Скворцов же, комитетчик этот - или не комитетчик? - Вите Шахову почему-то понравился - при всем предубеждении ко всему связанному с ГБ и из оного исходящему. Но в старлее было что-то вне-комитетское, что-то "над"... Короткое общение навсегда убедило Шахова в наличии позитивной силы в этой, по его мнению, "деструктивно-негативной структуре". Беда в том, думал Шахов, что опора позитивности похожа на табурет под ногами висельника: вот-вот выбьют. Идеология энтропийна по сути, экзистенциальна и эсхатологична как всякая утопия; если же по-русски, то просто прогнила изнутри, сверху, снизу, воняет безбожно, и кто дышит - тот погибает. Необязательно - буквально, но и внутренне, душевно, что ли...
В личном плане Виктор Шахов не знал никакой энтропии-дистрофии, как душевной, так и телесной: был здоров и силен физически, в рукопашном бою мог дать сто очков форы любому; в юности занимался и боксом, и самбо, и модным карате, а ещё - изучал искусство драки в теории, по любопытной книжечке, купленной у жучков-спекулянтов возле памятника Ивану Федорову. Изданная в 1932 году без всяких библиографических данных, называлась она просто: "Физическая подготовка"; предназначалась для бойцов НКВД. Приемы были зверские, а описания - деловито-четкие: "Если противник упал на спину, то наилучшим продолжением боя является разбивание мошонки топчущим ударом подошвы сапога по траектории Х (см. рис. 6)" - и так далее... Но и без спорта Шахов отнюдь не был рафинированным леденцом-подарком: юность прошла в угрюмых дворах близ знаменитого Тишинского рынка, драки были обычным делом - и дня без них не проходило. Некоторых "спарринг-партнеров" по уличным схваткам Виктор впоследствии встречал в камерах пересыльных тюрем: была радость встреч и непременный чифирок под воспоминания.

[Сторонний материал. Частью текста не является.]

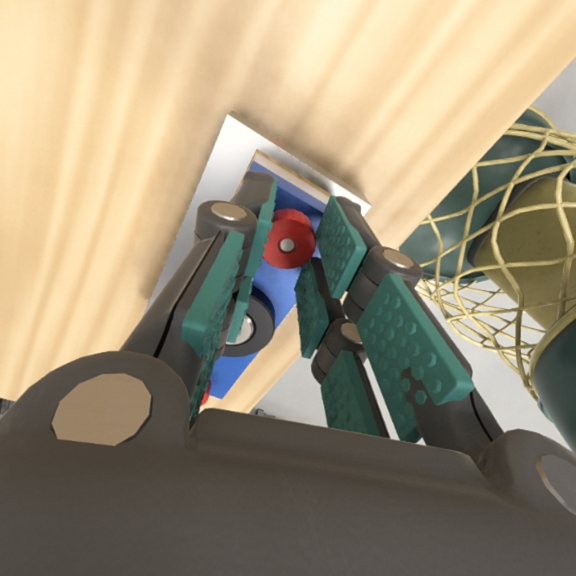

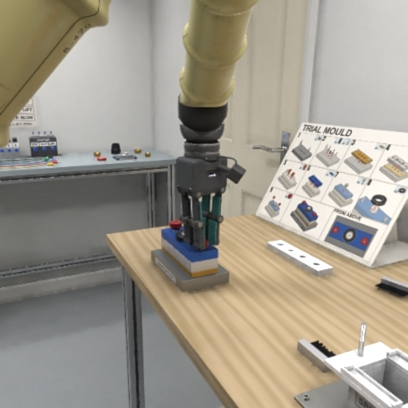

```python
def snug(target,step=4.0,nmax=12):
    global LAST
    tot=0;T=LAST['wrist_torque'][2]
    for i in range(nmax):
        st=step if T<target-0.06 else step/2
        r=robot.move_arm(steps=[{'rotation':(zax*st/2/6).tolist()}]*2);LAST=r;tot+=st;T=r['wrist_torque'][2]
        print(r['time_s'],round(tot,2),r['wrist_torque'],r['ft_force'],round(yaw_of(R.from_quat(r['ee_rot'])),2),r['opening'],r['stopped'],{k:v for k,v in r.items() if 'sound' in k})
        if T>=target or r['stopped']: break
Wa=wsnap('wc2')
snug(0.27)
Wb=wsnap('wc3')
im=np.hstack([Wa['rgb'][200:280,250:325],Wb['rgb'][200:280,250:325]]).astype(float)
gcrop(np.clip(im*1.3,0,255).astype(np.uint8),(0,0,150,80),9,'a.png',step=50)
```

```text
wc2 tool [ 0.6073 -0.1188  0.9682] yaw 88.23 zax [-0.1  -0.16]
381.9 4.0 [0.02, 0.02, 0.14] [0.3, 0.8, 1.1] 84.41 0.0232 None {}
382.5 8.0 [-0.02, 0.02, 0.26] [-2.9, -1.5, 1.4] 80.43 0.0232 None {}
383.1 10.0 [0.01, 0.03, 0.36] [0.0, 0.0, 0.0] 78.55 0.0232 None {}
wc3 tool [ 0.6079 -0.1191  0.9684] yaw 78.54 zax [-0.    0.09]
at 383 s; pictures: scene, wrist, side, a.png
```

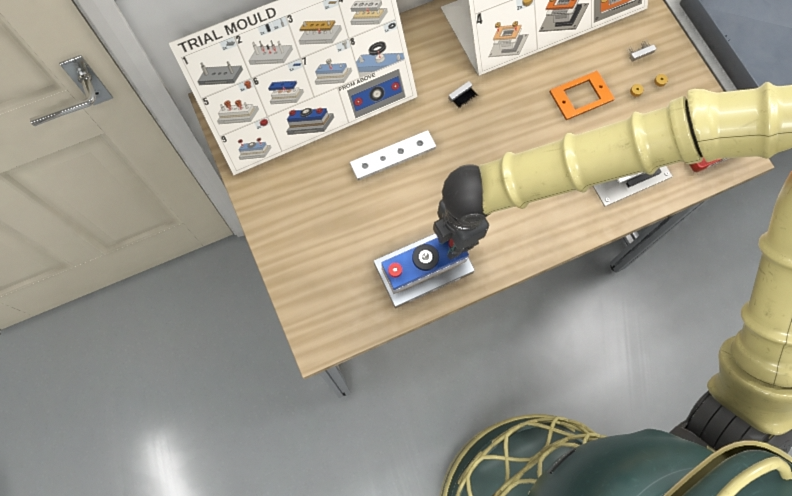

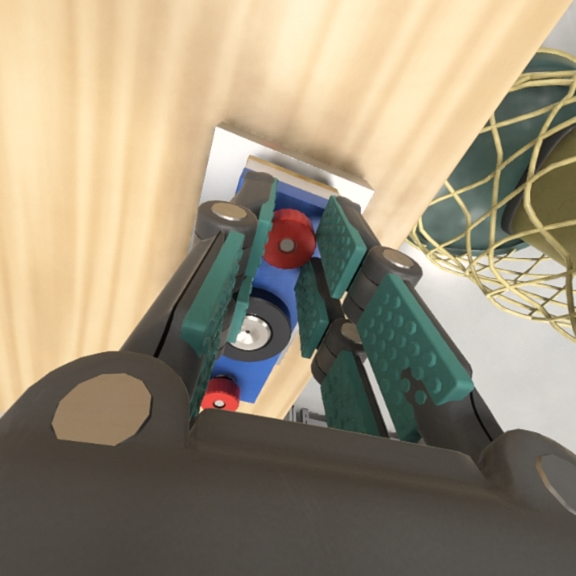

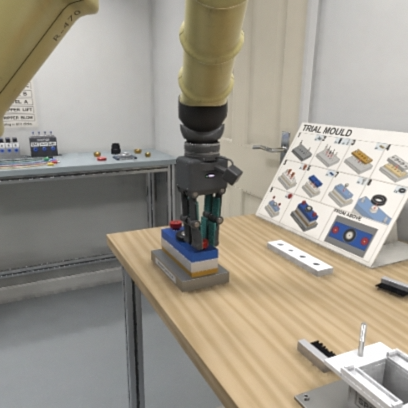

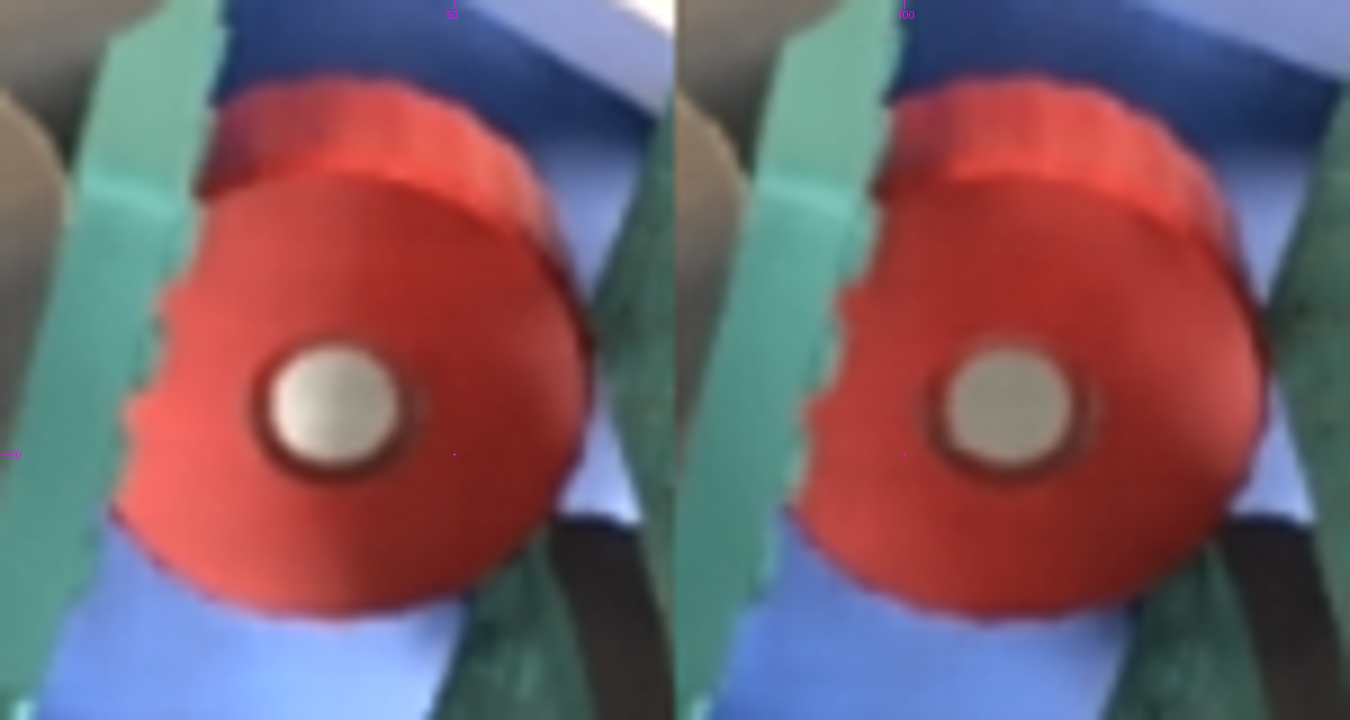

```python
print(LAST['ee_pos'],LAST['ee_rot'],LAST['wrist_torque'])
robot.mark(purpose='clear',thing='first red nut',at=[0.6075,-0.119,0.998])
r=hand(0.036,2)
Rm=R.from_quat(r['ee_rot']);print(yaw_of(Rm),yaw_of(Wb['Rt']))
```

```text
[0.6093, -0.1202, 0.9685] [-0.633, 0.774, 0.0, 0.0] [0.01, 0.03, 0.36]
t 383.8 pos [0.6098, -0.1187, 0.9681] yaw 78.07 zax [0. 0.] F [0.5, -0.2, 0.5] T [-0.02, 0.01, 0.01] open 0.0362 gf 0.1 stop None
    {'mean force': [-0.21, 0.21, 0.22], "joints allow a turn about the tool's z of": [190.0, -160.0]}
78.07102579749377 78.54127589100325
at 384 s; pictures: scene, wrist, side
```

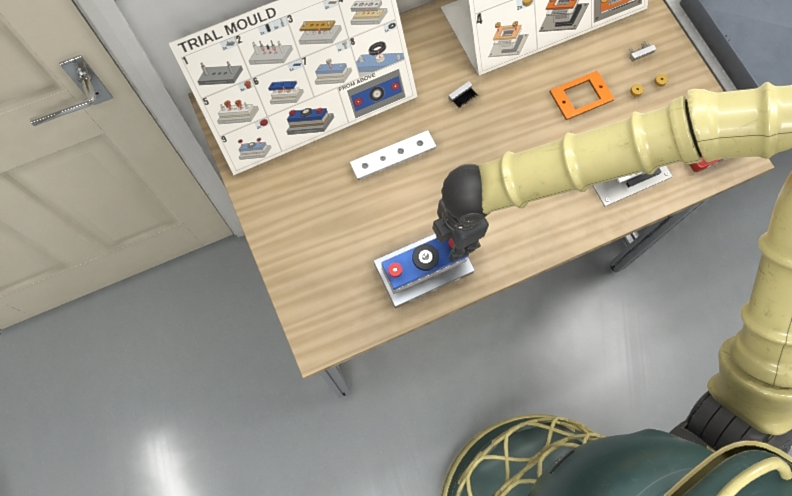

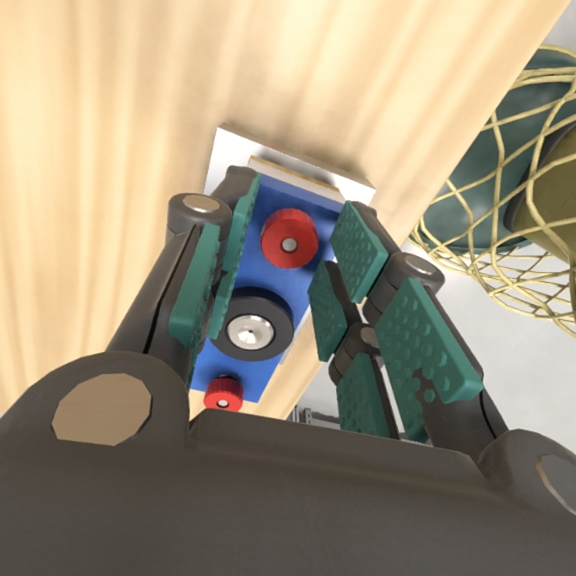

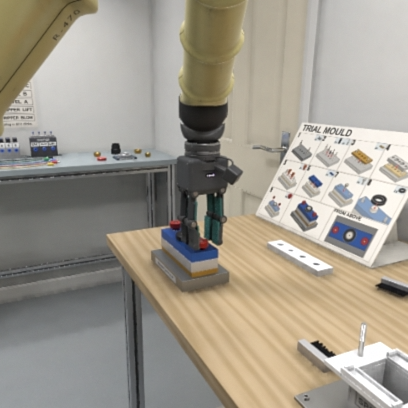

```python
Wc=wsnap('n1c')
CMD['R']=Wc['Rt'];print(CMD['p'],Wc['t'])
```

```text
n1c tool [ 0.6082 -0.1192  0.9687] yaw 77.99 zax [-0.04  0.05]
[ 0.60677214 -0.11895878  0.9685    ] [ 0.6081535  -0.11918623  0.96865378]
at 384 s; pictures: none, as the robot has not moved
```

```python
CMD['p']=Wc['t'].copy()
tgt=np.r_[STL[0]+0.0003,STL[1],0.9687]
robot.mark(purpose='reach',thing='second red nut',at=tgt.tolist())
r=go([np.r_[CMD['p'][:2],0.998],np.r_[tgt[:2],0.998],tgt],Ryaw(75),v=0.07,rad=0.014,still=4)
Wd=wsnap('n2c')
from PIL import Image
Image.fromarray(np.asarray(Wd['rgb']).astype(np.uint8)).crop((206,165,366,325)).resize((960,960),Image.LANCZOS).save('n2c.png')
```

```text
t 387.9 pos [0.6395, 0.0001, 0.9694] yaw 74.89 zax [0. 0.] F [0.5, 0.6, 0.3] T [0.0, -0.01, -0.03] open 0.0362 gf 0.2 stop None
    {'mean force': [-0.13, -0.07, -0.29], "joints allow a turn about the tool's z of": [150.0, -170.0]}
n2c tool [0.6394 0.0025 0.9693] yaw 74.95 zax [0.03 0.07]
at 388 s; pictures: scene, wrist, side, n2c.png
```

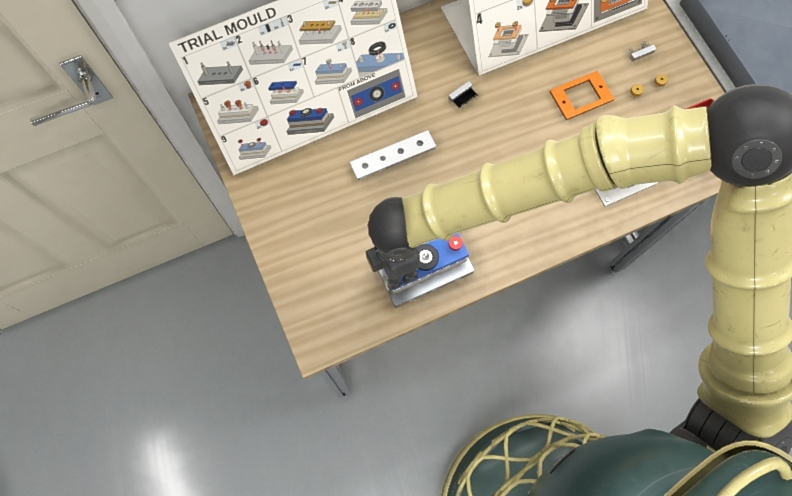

В статьях Шахов обосновывал право народа на бунт, на восстание. Это было не ново, об этом гавкнула когда-то и Декларация Прав Человека, но в условиях Совдепии и скрепляющего компартийного "цемента", бунт являлся "подрывом", и срок за призывы к нему был большой-большой... Впрочем, и в странах демократии не шибко привечали бунтовщиков: хорошо, когда бунтовщики далеко, за пределами границ, тогда можно брать их под защиту, "качать права человека". Британцы, к примеру, "своих" бунтующих ирландских сепаратистов щемили не хуже Лубянки.
Шахов отсидел малый срок, всего три года: защищая "бунт" как право, он в то же время отрицал террор, считая его порождением глубинной трусости, прерогативой самой отборной сволочи. "Бунтовщик и террорист, - писал Шахов, - все равно что волк и сколопендра. Мятежник не может приравниваться к убийце из-за угла или угонщику самолета с детьми, пусть даже последний действует исключительно из высоких побуждений, а первый руководствуется порывом или инстинктом... Пьяный сброд, громящий винно-водочный магазин, выглядит намного благородней "группы повстанцев", подкладывающих бомбу в метрополитен... Бунт - это аффект, который и по уголовному-то праву смягчает наказание; террор суть злодеяние подготовленное и расчитанное, снисхождения за него быть не должно".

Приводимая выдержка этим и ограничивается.